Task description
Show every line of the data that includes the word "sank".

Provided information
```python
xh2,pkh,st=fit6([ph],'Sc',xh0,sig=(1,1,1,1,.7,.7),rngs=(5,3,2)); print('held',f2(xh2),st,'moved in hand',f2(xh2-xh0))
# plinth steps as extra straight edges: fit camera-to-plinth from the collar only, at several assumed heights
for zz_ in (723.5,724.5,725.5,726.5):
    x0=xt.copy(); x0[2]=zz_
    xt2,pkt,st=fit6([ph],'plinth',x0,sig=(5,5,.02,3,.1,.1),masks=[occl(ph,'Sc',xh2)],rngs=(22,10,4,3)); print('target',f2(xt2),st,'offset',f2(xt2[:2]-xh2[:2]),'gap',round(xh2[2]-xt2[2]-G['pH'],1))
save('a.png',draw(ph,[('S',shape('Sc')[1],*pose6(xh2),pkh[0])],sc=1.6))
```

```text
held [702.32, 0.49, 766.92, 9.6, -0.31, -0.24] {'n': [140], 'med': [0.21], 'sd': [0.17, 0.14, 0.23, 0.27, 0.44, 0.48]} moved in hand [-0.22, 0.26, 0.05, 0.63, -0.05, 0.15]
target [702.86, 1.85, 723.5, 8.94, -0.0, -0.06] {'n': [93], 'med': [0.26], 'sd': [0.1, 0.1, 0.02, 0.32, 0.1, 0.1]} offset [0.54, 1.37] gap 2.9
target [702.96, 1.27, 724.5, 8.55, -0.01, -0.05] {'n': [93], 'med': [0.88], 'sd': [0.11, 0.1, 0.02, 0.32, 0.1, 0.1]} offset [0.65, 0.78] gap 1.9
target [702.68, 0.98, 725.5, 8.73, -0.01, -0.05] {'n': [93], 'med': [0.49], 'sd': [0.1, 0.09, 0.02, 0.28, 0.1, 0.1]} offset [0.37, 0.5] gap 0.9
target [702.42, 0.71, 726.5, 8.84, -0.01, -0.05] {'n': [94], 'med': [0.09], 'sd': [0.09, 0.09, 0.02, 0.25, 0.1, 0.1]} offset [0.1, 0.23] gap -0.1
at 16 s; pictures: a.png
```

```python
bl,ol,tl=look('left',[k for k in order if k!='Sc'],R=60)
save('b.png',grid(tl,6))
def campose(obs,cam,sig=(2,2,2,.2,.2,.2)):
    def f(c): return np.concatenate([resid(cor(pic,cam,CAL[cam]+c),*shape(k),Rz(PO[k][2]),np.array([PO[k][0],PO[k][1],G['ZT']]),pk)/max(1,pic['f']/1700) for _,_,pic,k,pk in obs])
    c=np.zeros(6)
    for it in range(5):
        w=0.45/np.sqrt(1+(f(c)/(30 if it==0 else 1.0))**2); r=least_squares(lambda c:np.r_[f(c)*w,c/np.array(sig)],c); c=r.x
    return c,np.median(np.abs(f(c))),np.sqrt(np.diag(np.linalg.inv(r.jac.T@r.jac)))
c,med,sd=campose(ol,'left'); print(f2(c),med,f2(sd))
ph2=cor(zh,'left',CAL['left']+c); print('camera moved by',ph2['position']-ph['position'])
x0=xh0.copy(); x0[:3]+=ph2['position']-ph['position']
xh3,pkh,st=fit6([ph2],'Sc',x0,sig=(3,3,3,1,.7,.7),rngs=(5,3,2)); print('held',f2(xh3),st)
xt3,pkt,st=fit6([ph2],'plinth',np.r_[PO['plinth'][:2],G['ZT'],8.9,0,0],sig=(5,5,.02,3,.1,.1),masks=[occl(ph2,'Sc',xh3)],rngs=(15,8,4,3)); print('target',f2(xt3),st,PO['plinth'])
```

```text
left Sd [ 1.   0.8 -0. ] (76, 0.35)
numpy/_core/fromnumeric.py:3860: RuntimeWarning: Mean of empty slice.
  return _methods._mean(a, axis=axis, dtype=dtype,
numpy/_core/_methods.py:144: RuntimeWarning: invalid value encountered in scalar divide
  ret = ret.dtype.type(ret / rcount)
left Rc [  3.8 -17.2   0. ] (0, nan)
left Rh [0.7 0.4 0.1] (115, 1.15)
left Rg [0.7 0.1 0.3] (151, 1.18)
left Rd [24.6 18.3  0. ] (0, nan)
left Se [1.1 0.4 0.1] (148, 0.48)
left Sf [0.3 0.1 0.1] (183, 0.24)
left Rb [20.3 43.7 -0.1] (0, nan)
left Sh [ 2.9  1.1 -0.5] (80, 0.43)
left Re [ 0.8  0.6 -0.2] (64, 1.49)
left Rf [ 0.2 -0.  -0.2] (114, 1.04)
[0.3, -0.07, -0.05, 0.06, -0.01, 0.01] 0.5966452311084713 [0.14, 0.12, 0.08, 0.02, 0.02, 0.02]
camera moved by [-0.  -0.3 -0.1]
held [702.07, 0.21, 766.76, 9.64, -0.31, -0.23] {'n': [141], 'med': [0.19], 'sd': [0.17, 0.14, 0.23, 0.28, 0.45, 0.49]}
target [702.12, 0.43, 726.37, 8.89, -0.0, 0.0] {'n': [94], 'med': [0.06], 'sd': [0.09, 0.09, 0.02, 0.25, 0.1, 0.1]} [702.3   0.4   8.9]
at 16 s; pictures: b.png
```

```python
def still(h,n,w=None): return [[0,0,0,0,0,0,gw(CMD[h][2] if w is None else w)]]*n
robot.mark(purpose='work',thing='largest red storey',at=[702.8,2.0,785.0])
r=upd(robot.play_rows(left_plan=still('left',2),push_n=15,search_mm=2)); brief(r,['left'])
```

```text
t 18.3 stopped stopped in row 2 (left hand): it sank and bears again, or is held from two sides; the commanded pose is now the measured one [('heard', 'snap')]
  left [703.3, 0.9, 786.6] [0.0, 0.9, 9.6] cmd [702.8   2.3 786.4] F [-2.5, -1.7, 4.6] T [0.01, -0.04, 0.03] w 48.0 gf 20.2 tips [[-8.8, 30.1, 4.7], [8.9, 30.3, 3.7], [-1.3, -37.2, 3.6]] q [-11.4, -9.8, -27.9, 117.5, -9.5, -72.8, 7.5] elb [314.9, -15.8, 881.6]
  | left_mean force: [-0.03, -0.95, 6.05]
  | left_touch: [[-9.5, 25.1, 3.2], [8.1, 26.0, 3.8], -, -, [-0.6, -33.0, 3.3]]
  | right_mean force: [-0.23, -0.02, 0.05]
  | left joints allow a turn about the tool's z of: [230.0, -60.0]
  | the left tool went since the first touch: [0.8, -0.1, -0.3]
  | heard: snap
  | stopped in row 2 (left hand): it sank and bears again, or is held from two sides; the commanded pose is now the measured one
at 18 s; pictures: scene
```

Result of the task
t 18.3 stopped stopped in row 2 (left hand): it sank and bears again, or is held from two sides; the commanded pose is now the measured one [('heard', 'snap')]
  | stopped in row 2 (left hand): it sank and bears again, or is held from two sides; the commanded pose is now the measured one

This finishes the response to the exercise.